In 1896, after one of the earliest recorded deaths of a pedestrian in a motor crash, the coroner in London reportedly said, “This should never happen again.”

More than a century later, 13 lakh people lose their lives each year in road traffic crashes across the globe. India has one of the worst road traffic records in the world, with 1.5 lakh people losing their lives to crashes every year.

Cities such as Bogota, Mexico City and Sao Paulo are working to reduce traffic crashes by doing things differently. They are successfully reducing fatalities by embracing the Safe Systems Approach, which looks at road safety from a different perspective.

Here, the onus of a crash does not lie only with those using the infrastructure – drivers, pedestrians, cyclists and others – but also with those involved in the design and implementation of streets: engineers, policymakers and designers.

Principles of the Safe Systems Approach. Credit: Sustainable and Safe, World Resources Institute and Global Road Safety Facility.

City streets should have the structural ability to carry the traffic load, while also enable the safe and efficient movement of vehicular and pedestrian traffic.

Indian streets, typically, only focus on the former. Across India, there are always more citizens walking, cycling and riding two-wheelers than those traveling in cars. In Mumbai, for instance, 51% of the total daily trips are on foot.
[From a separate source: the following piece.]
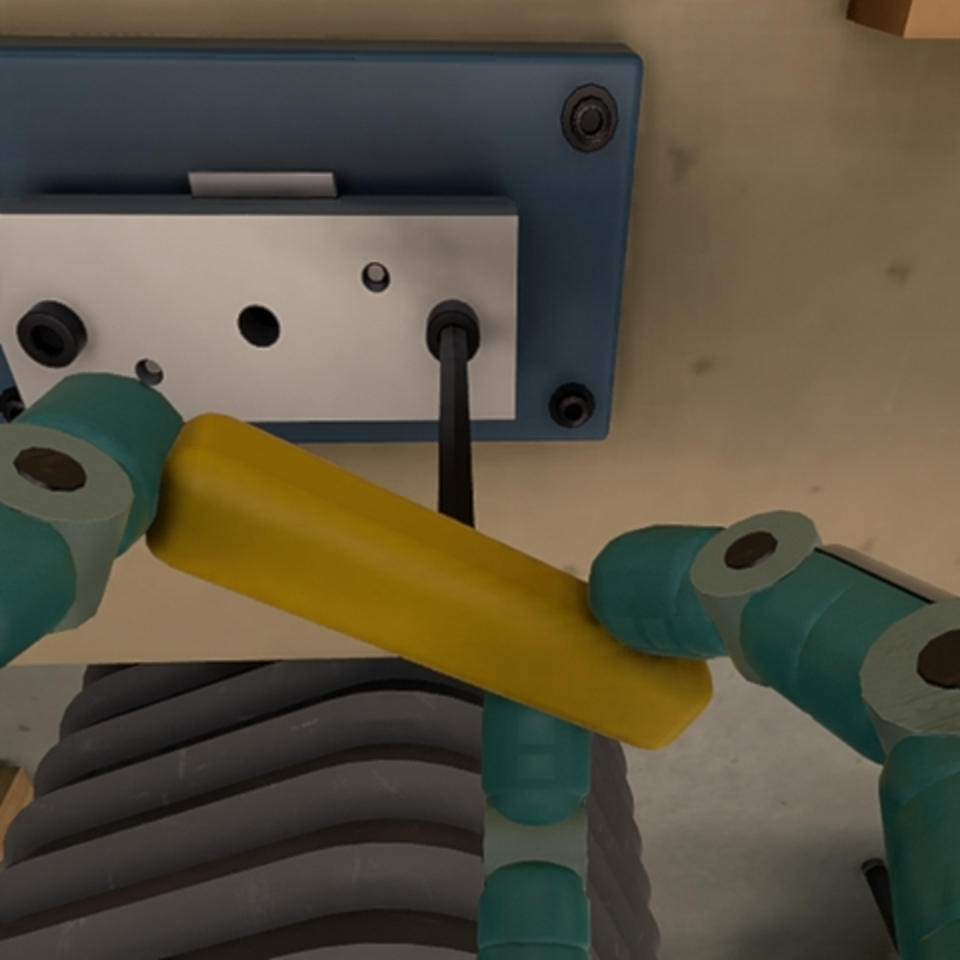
As India urbanises rapidly, it has become imperative to focus on street design as a science that involves not only civil engineers but also urban designers and traffic engineers.

Traffic engineering

Traffic engineering employs techniques to achieve the efficient movement of citizens and goods on streets. These techniques include developing standards for road geometry, sidewalks, crosswalks, cycling infrastructure and traffic signs while also ensuring their implementation.

Traffic engineering largely focuses on three critical principles:

1. Design speed: This is the target speed at which drivers are intended to travel on a street, and not, as often misinterpreted, the maximum operating speed. This can be based on the number of citizens walking on the street, the vehicle counts as well as the degree to which travel modes are mixed or separated. Getting design speed right is critical since speed is also the primary factor in the likelihood of a crash. An increase in the average speed of just 1 km per hour results in a 3% higher risk of a crash and a 4%-5% increase in fatalities. Roads can be designed for lower speeds by providing frequent pedestrian crossings, limiting the number and width of lanes, using low speeds for turn radii, and introducing trees and other street elements such as seating and safe and engaging waiting areas.

2. Traffic conflict: This is an event involving two or more road users, in which the action of one causes the other to manoeuvre to avoid a collision. Traffic conflicts can be reduced through speed management and by providing the right infrastructure that does not put pedestrians in conflict with vehicles in the first place.

3. Shock waves: Every time a traffic conflict occurs, a shock wave is created. This causes a ripple effect in the traffic flow, slowing down vehicles for at least 50 metres downstream, depending on the speed of the vehicles, also commonly called traffic jams. Providing adequate space for pedestrians and designing for lower speeds improves traffic flow by limiting the frequency of shock waves.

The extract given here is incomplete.